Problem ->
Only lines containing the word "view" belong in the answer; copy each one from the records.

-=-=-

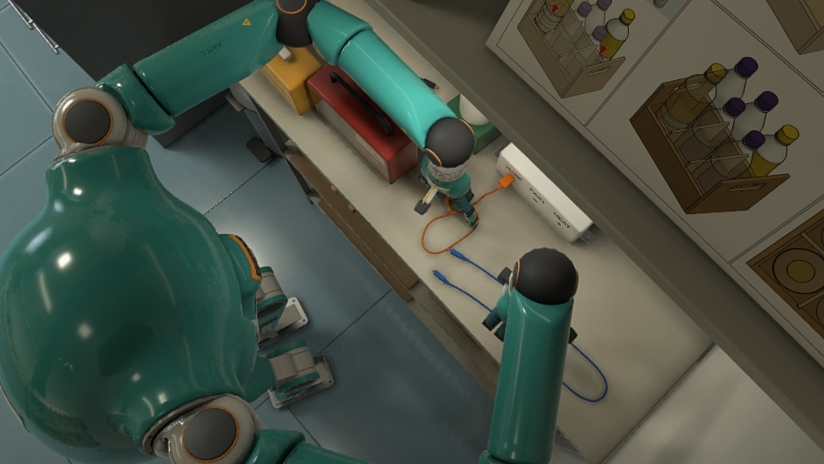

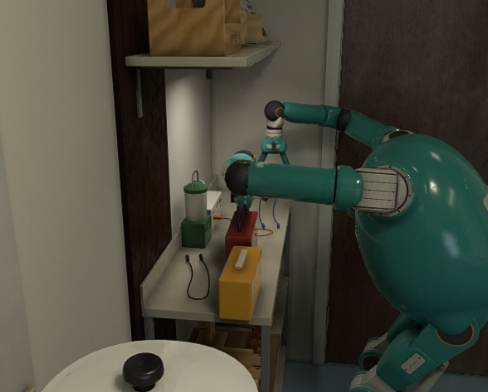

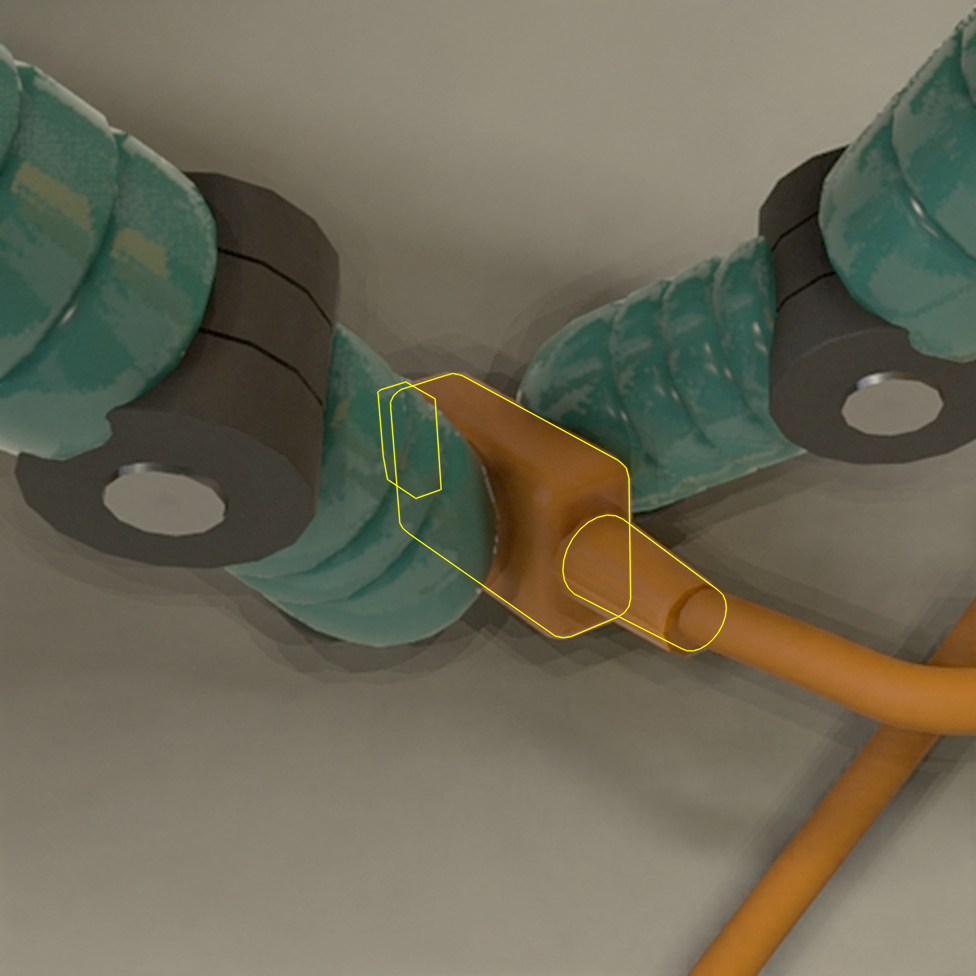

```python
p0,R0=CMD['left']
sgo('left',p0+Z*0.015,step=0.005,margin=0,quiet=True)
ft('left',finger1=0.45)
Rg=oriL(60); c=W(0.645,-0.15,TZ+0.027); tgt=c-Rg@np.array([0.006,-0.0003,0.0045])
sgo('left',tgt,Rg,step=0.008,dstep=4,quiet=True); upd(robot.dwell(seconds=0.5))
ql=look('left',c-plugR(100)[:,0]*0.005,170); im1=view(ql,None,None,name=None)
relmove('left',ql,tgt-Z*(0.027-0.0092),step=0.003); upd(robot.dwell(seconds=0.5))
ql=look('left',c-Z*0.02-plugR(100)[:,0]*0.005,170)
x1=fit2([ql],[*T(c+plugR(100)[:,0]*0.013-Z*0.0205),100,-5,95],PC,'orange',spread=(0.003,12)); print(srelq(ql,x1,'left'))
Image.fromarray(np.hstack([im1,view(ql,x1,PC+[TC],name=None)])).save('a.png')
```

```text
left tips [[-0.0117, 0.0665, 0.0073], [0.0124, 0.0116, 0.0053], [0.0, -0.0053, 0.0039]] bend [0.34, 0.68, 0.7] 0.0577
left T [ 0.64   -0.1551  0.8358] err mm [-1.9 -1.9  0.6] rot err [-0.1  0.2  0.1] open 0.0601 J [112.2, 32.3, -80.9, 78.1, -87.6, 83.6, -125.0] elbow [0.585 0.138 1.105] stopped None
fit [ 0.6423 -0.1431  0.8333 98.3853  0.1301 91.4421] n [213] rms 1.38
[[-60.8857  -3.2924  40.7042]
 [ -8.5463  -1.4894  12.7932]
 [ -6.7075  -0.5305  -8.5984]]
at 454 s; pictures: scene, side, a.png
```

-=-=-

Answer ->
ql=look('left',c-plugR(100)[:,0]*0.005,170); im1=view(ql,None,None,name=None)
Image.fromarray(np.hstack([im1,view(ql,x1,PC+[TC],name=None)])).save('a.png')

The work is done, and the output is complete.